Un día, por cuestiones de trabajo, tuve que contratar a una niñera, ya que me tocaba cuidar a mi hijo. Fue una gran sorpresa cuando llegó la cuidadora: mi estómago casi estallaba, la visión se me nubló y la presión se cayó hasta el piso. En ese momento no la reconocí, pero era una de las mujeres más atractivas que había conocido. Tenía un cabello largo y sedoso, con tonalidades rubias, una boca pequeña y carnosa, que seducía con su voz aterciopelada, y unos ojos castaños, pequeños, pero con una nitidez que dejaban entrever su alma. Tenía tal armonía que creaba un haz de confianza. Si bien no era la persona más hermosa del mundo, su cuerpo pequeño y delgado, además de su silueta perfecta, la convertían en la mujer más bella que veía en años. Después de nuestra presentación y las recomendaciones para el cuidado del niño, se acercó a él para darle un beso tierno en la frente. Le dijo que la pasarían muy bien.
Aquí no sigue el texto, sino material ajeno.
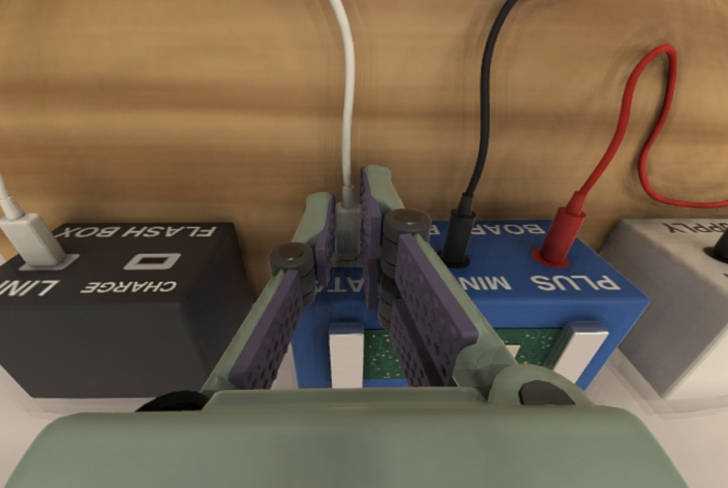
Yo me fui con la duda sobre dónde la había visto, pues, al rozar su mano con la mía, una sensación inexplicable pero intuitiva recorrió mi cuerpo: ya la conocía. Pasó la tarde y, al regresar, la niñera me comentó lo interesante que era el niño. No era como los demás: lo consideraba un alma vieja envuelta en un infante. El terror repentino que sentí empezó a subir por mi espalda en forma de un escalofrío terrible, pues reconocí a la niñera que, en alguna ocasión, así me juzgó. Pasamos la noche platicando, sin poder obtener mucha información sobre ella. El aroma que emanaba, sin embargo, era el mismo de aquella mujer de hace 40 años. Al hacer cuentas, determiné que debería tener más de 65 años, aunque ella, físicamente, no pasaba de 30. Traté de llevarla a su casa, pero se negó rotundamente. Yo accedí por la necesidad de volverla a ver.
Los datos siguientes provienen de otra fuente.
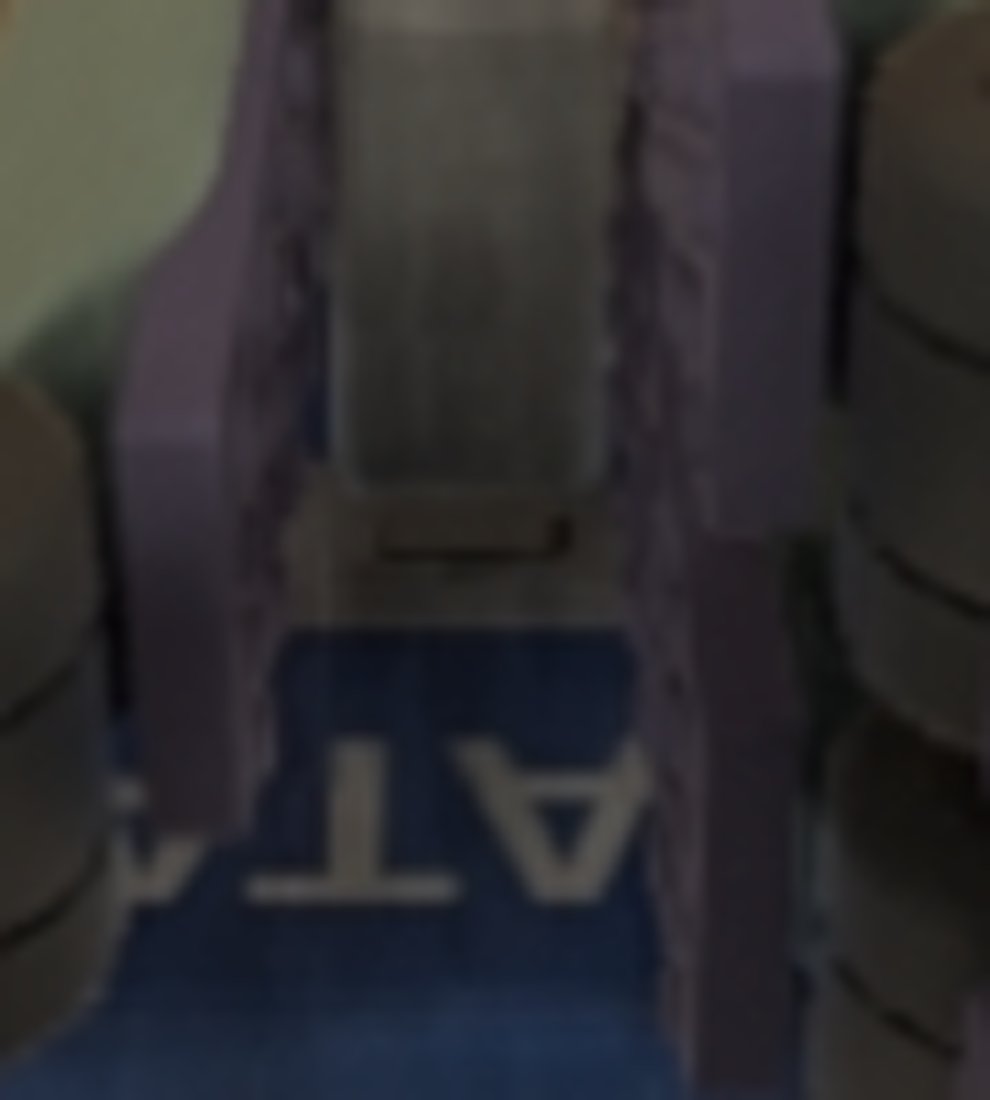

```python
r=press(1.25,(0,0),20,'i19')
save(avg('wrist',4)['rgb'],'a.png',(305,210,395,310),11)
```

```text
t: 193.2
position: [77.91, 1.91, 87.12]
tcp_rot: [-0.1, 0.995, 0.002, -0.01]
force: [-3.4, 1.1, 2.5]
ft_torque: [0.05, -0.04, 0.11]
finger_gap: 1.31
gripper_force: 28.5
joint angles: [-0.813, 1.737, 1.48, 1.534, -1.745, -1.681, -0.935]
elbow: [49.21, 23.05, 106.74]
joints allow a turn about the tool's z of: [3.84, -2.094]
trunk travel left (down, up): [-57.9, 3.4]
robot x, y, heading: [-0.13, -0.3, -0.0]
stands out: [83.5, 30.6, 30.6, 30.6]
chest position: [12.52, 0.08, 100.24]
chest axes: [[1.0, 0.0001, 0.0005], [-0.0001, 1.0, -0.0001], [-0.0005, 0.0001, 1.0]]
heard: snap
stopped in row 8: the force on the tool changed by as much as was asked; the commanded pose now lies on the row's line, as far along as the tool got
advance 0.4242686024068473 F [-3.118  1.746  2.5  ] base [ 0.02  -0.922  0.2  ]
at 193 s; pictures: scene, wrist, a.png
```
Así pasaron un par de años. Cuando mi hijo se quedaba solo, yo la contrataba. Y, si salía a cenar o al cine, regresaba rápidamente. Con el pretexto de que se quedara a cenar, traté de hacer una amistad con ella. En alguna ocasión, incluso, estuve tentado a mostrarle aquella foto de mi infancia. Ella comía normalmente, se reflejaba en los espejos, no le temía a la plata o a la sal, sangraba como cualquiera. Era igual a la de la foto, conversaba y sabía de todo, como aquella mujer de antaño.
Se me empezó a volver una obsesión estar con ella, a tal grado que a mi hijo le empezó a incomodar y aterrar. Por esa razón, comenzó a pedirle a su madre que ya no lo dejara conmigo y, en consecuencia, la niñera dejó de ir a mi casa. Un día, como hace 40 años, desapareció sin dejar rastro.
A medida que envejecía, la imagen de ella se volvía borrosa en mi mente, como si fuera un sueño lejano del que no podía despertar. En alguna ocasión, mientras me encontraba recluido en este sanatorio, un médico me dijo que mi vida era una ficción: nunca tuve un hijo ni estuve casado. Todo era producto de una mente quebrada por un trauma pasado. Nunca fui quien digo, y sólo existe mi registro en este sanatorio desde hace 20 años. Y entre esos papeles, hay una foto de un niño con una mujer de mediana edad que lleva grabada al reverso: “las almas viejas de Karen y Jorge en un juego de ajedrez”.